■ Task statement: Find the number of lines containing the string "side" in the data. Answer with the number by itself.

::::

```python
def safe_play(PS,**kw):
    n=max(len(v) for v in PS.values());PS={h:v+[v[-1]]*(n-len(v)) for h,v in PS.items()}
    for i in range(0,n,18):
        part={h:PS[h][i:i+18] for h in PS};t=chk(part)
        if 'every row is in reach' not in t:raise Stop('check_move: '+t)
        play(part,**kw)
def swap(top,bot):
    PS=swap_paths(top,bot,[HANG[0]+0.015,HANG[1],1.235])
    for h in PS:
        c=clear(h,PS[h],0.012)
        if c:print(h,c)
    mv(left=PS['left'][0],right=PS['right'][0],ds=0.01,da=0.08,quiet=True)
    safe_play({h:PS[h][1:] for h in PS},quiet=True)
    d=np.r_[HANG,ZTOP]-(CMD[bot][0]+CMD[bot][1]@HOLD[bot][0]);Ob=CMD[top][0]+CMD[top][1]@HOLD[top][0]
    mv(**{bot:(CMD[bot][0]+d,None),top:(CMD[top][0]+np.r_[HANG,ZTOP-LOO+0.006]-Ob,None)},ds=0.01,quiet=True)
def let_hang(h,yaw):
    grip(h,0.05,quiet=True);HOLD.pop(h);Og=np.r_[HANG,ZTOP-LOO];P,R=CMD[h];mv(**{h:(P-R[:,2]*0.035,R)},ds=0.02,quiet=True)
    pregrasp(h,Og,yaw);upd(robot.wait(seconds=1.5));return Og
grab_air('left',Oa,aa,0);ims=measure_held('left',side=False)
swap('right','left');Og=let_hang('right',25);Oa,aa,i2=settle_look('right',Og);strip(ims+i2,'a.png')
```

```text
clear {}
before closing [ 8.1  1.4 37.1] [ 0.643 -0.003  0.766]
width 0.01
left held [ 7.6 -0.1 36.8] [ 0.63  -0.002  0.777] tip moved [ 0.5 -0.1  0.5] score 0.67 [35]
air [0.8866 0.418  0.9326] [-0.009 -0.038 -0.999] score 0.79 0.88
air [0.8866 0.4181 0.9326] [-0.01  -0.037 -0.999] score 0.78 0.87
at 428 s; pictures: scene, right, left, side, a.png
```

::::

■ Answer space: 2